India is now preparing its exit strategy from the 21-day nationwide lockdown. Vaccines and treatment for Covid-19 are some distance away, and uniform isolation, or a full lockdown, becomes more and more costly for the economy the longer it is in place.
The next stage after the full lockdown is lifted, whether now or later, is likely to be a partial lockdown — featuring cluster containment and restrictions on sectors, regions and activities.
But as it eases the lockdown, India should focus on ramping up testing facilities. The Supreme Court has directed the central government to tell private facilities to offer free testing facilities. The question of how the labs will be paid will be decided later.
Testing for Covid-19 has positive externalities. If the government wants to revive the economy, it must make testing and isolating patients a sustainable strategy. For this, it must start paying private labs for testing as soon as possible, so that labs have the finances to buy testing equipment, hire staff and invest in testing facilities. Devoting fiscal resources to expanding testing of Covid-19 is one of the best uses of public spending at the moment.
Testing high-risk occupations
According to epidemiologists, the way to control an epidemic is to bring down ‘R0’, or the number of people each Covid-19 patient infects.
This number is currently said to be around 2.5 for India. This means on average, each patient infects around two to three people.
The strategy to bring down R0 is to isolate those infected by the virus, so they are not in contact with the unaffected. When less each person infects less than one person, the virus eventually dies away. Under the conditions in which the R0 is below 1, the economy can start functioning again.
How can R0 be reduced? In addition to the present strategy of contact tracing, testing those with travel history, and those with symptoms, we will need to start testing those occupations that are at high risk. On top of the list should be healthcare workers, because they interact with many people who are likely to have the virus.
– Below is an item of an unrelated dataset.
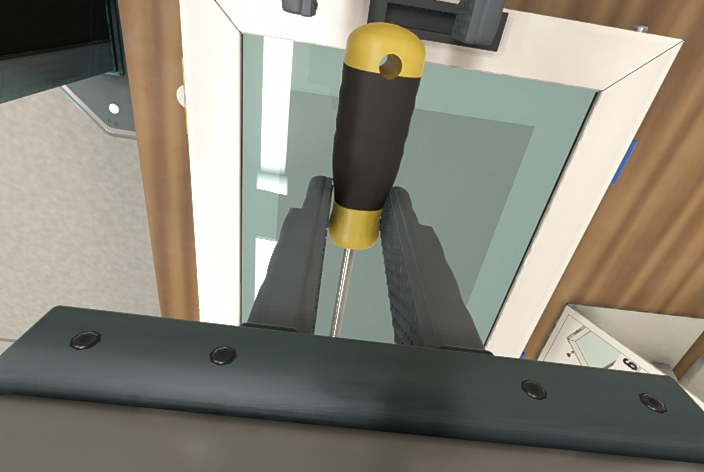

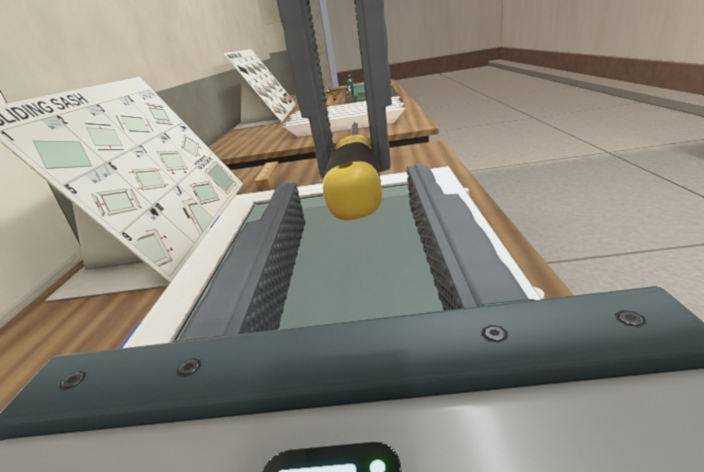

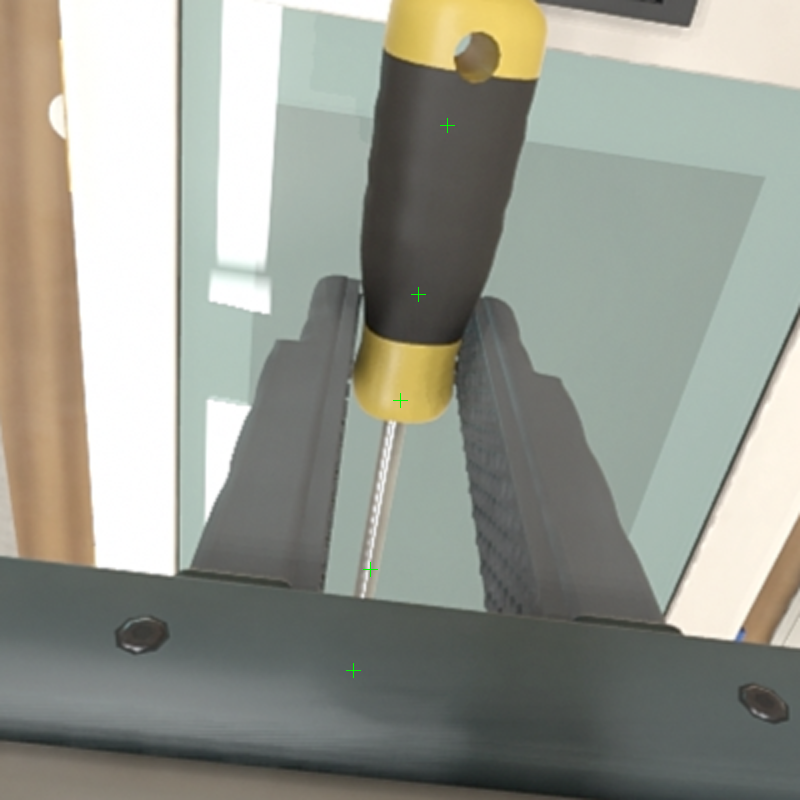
During the asymptomatic stage, health workers are also likely to spread the virus to other colleagues and patients. Their colleagues, or other healthcare workers, are the highest “value” in terms of who you don’t want falling ill, in order to contain the virus and treat the sick.
Intermediate stage/partial shutdown
If testing all individuals was possible, that would have been our strategy. But given our limited resources for testing and the size of the population, the intermediate stage or partial lockdown may be sectoral, regional and activity-based containment.
Urban clusters, where there is high risk of the pandemic spreading, may be put under lockdown in a cluster containment strategy, while farmers in rural areas, at low risk, and whose crop has to harvested, will be allowed to go to work.
Public transport like buses, flights and trains; congregations like the Tablighi Jamaat event where hundreds can be infected together; and schools and colleges where students can acquire the virus more easily may be kept locked down. But sooner or later, the present curfew-like conditions would be lifted for most sectors, regions and activities.
This strategy will allow saving lives while preventing the economy from collapse. The longer the economy is in a lockdown, the more damage it will see. The sooner the low-risk sectors are allowed to get back on track, with adequate health and safety measures, and with exceptions where required, the lower will be the fall in production and loss in income.
Most countries locked down when the disease was already widespread, patients were queuing up in hospitals, and when the health system was no longer able to cope. Italy and the UK might have thought that their health systems could cope.
The Indian government knew that even with very few cases, the Indian health system cannot cope, and opted for a very early lockdown. Considering the low capacity of India’s healthcare system, the government needed time to assess and prepare it for the pandemic.
In the last two weeks, the administration has prepared Covid-19-dedicated facilities like makeshift hospitals, schools, hostels and stadiums, and ordered ventilators, PPE kits, medicines, roped in the private sector and modified the Ayushman Bharat scheme.
But despite all these preparations, if the disease starts spreading in an uncontrolled manner, health facilities in India will be inadequate, and a policy of full removal of lockdown even for a few days may bring the system to its knees.
Paul Romer, the 2018 Nobel Prize winner for economics, has argued that it would be fatal for any economy to go into an infinite on-off-on-off loop with full lockdowns. Instead, if it spends its resources on testing, and tries to improve the yield of testing, for example, by focusing testing on occupations like healthcare workers, sanitation workers, police personnel, grocery clerks, etc. who are at high risk and have a high risk of spreading the disease, then the country can bring the R0 down to below 1.
Among those at high risk themselves, it is more important to test individuals who may spread the virus to many more.
According to Romer, for an early economic recovery, it makes most sense to spend money and resources on testing. The decline in GDP due to the financial crisis of 2008 was 7.5 per cent of GDP. The decline due to Covid-19 may be much higher. If that can be prevented by spending a small percent of GDP on testing, collecting samples, free testing for all, the gains for the economy will be way beyond 1 per cent.
Looking forward, the test-and-isolate strategy may be the only long-term sustainable strategy for the Indian economy. Paying private labs to do testing would help implement this strategy.
The author is an economist and a professor at the National Institute of Public Finance and Policy. Views are personal.